Les familles du vol 752 visées par la campagne de harcèlement de Téhéran

  • Les Iraniens parlent de « rage » face aux tentatives d’entraver la quête de justice pour un avion abattu
  • Un haut responsable canadien explique que «c'est irrespectueux, c'est honteux et cela montre un réel mépris pour la vie humaine»

LONDRES: Les familles des victimes tuées dans l’attentat du vol 752 d’Ukraine International Airlines dans le mois de janvier de l’année dernière ont fait l’objet d’une campagne de harcèlement et d’intimidation pour avoir demandé justice.

Hamed Esmaeilion, dont l'épouse et la fille ont été tuées lors du crash, a déclaré au journal The Times qu'il avait reçu des appels téléphoniques menaçants après avoir assisté à un rassemblement au Canada neuf mois après l'incident.

Il a avoué qu’une personne anonyme avait téléphoné « pour parler des derniers moments de ses proches » et qu’un véhicule attendait d'une manière suspecte devant son domicile de Toronto.

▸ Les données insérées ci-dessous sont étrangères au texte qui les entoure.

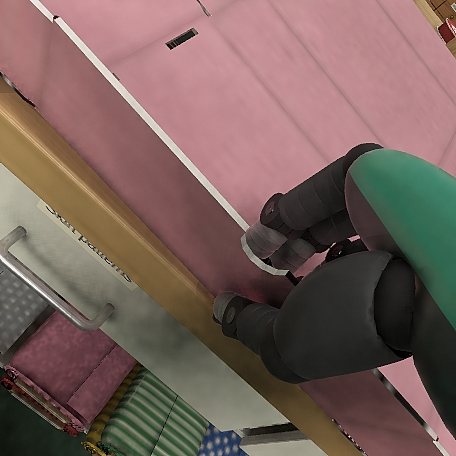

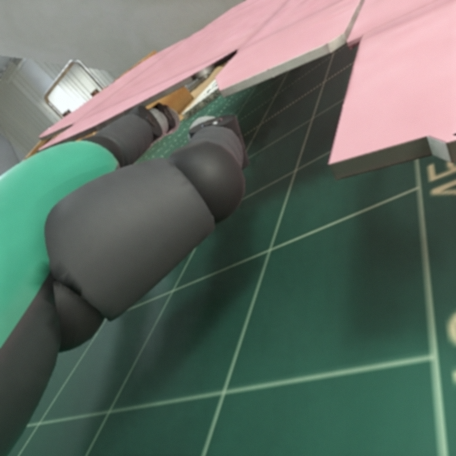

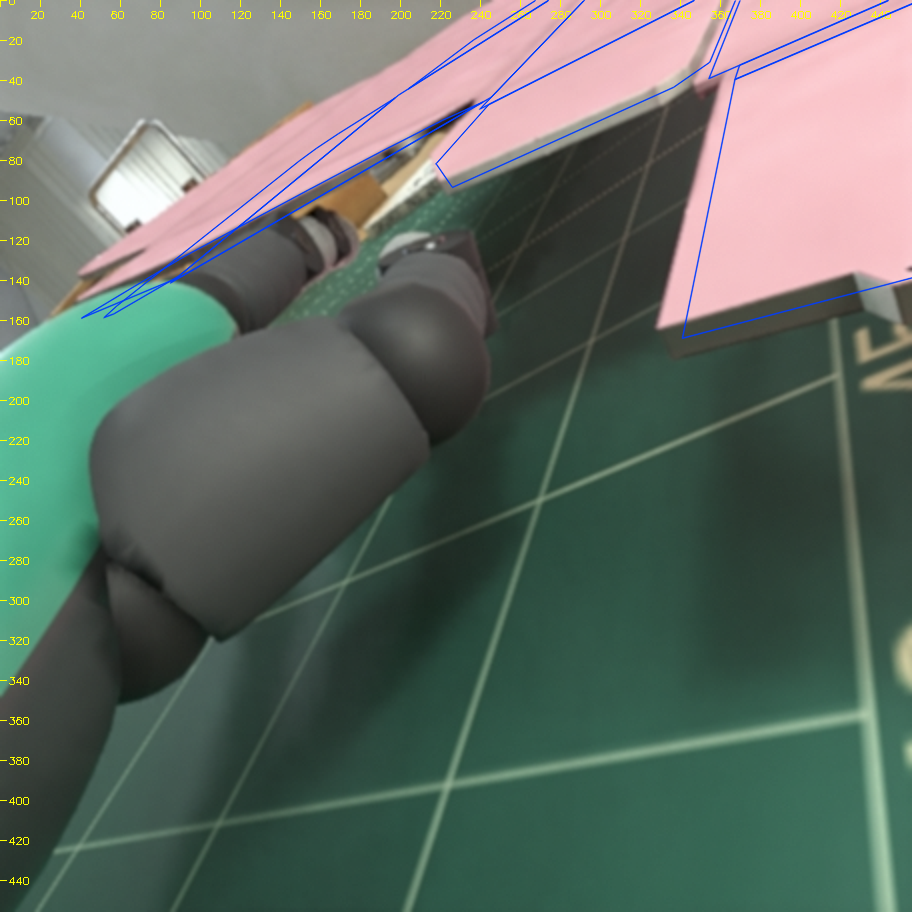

Il a ensuite reçu un message disant: « Vous êtes sur notre liste de terrorisme, profitez de votre vie avant qu'elle ne soit interrompue.  Vous serez une leçon pour nos traîtres à l'étranger ».

Vendredi a marqué l'anniversaire de la catastrophe aérienne qui a provoqué la mort de 176 personnes , dont 57 Canadiens, quatre Britanniques et des citoyens iraniens, ukrainiens, suédois, afghans et allemands.

Un an plus tard, les familles des victimes au Canada demandent toujours justice tout en accusant l'Iran de mener une guerre psychologique contre eux.

« Ce n’est pas seulement de la tristesse, c’est surtout de la rage et de la colère », a signalé Esmaeilion, un dentiste de 43 ans. « Un an s'est écoulé sans presque aucune réponse ».

Selon un porte-parole de la justice iranienne, six personnes ont été arrêtées en relation avec l’attentat, mais cinq d’entre elles ont été libérées sous caution.

Le pays dans lequel un avion s'écrase est tenu par la loi internationale de mener une enquête.

Toutefois, l’enquête de l’Iran a été durement critiquée pour son caractère secret et ses tentatives de dissimuler des informations importantes.

« Les familles des 176 victimes de l'avion de ligne abattu ont le droit de savoir qui est responsable de la mort de leurs proches », a indiqué Michael Page, directeur adjoint pour le Moyen-Orient à Humans Rights Watch.

« Le gouvernement iranien devrait rapidement verser une indemnisation convenable aux familles et mener une enquête transparente et impartiale avec des poursuites justes, quels que soient les postes ou les grades des responsables de cette catastrophe ».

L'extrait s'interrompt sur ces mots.